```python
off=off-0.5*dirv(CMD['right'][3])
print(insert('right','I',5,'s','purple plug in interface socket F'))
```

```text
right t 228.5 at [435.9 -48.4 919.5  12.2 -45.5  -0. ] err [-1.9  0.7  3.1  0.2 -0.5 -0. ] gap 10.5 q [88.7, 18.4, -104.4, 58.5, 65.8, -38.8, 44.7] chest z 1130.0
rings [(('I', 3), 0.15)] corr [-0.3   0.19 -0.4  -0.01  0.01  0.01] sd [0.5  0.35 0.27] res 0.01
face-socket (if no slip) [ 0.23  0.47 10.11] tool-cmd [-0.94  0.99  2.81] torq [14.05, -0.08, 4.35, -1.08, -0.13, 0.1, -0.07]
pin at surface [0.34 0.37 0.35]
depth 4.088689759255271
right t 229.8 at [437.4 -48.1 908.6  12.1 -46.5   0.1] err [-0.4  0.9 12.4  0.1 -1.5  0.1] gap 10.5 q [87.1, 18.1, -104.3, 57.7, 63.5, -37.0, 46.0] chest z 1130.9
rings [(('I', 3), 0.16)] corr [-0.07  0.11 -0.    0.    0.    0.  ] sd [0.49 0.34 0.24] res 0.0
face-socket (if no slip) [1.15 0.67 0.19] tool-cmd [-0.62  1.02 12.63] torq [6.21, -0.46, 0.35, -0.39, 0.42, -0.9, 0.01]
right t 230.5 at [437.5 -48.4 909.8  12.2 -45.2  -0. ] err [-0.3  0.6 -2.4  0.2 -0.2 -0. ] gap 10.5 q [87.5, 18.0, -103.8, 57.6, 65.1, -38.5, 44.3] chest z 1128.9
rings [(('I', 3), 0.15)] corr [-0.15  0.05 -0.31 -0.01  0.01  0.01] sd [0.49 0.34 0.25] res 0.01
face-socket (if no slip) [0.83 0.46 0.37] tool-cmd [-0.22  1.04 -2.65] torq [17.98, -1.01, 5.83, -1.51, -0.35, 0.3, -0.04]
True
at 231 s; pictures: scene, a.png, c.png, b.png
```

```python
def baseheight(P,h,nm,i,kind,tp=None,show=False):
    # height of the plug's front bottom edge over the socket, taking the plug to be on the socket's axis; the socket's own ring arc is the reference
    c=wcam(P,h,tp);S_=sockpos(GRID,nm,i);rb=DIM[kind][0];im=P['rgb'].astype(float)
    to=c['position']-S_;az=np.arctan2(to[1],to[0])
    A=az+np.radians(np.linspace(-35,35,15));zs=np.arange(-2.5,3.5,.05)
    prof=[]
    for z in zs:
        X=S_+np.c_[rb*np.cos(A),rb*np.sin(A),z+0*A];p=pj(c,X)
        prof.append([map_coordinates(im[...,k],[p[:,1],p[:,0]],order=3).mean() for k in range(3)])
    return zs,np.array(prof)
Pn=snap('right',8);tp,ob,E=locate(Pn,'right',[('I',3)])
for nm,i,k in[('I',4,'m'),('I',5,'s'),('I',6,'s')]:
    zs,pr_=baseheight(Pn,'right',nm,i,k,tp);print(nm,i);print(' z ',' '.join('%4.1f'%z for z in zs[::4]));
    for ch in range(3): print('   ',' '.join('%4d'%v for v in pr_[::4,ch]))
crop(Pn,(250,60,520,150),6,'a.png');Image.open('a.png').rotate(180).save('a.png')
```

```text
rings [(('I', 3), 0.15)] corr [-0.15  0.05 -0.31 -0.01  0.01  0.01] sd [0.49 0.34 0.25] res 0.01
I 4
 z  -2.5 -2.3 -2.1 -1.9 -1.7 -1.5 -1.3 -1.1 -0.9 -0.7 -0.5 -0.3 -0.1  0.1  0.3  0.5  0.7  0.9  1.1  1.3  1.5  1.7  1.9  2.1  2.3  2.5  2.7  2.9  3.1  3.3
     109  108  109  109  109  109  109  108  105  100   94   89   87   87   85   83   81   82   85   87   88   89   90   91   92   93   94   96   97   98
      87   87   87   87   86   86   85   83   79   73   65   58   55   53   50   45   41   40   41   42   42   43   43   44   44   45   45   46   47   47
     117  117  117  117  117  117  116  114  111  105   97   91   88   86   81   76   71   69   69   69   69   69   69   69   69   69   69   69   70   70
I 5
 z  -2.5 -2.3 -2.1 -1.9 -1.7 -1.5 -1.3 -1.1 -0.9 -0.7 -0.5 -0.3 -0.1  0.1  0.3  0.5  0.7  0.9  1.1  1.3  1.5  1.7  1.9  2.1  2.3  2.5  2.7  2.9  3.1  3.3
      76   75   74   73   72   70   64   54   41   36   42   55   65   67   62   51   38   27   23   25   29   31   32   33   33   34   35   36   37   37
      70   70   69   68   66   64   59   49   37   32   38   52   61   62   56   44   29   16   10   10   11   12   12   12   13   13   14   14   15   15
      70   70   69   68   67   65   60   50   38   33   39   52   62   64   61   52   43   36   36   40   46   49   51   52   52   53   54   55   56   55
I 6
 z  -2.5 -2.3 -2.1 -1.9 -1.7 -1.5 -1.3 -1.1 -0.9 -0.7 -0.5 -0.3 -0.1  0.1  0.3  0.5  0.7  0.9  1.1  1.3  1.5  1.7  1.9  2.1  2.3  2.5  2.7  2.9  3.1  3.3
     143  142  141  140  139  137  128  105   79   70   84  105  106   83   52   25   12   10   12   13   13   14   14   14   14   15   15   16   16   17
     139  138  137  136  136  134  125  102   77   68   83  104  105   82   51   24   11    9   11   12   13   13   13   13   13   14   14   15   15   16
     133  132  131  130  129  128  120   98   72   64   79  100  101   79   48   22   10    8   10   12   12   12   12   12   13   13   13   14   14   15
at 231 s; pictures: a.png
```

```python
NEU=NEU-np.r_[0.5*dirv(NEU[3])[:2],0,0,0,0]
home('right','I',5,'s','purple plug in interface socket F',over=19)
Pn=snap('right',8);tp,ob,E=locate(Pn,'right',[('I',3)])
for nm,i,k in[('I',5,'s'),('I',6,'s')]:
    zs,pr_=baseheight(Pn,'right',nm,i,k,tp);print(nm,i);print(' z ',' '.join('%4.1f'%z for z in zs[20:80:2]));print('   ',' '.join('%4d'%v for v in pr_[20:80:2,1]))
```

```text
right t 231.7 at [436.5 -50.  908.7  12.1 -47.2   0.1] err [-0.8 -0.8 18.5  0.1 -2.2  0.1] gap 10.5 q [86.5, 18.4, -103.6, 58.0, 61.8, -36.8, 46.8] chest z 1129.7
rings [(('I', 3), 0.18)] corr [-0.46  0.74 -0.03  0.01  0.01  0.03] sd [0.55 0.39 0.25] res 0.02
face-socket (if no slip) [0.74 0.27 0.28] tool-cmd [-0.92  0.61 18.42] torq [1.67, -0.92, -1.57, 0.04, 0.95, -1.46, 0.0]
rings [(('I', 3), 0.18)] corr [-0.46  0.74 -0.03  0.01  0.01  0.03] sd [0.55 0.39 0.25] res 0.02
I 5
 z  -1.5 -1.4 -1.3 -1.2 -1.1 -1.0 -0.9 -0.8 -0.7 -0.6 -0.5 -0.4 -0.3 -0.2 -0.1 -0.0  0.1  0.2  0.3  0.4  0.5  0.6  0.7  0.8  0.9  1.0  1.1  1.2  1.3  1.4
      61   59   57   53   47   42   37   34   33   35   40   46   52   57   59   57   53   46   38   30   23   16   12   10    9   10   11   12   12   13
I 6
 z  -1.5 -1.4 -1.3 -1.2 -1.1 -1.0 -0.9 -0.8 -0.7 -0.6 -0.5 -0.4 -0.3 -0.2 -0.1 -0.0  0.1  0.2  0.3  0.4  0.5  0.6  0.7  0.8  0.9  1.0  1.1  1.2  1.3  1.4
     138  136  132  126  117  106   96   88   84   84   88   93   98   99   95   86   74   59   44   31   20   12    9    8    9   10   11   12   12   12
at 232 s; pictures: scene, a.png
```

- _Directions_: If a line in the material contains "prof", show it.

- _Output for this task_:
    prof=[]
        prof.append([map_coordinates(im[...,k],[p[:,1],p[:,0]],order=3).mean() for k in range(3)])
    return zs,np.array(prof)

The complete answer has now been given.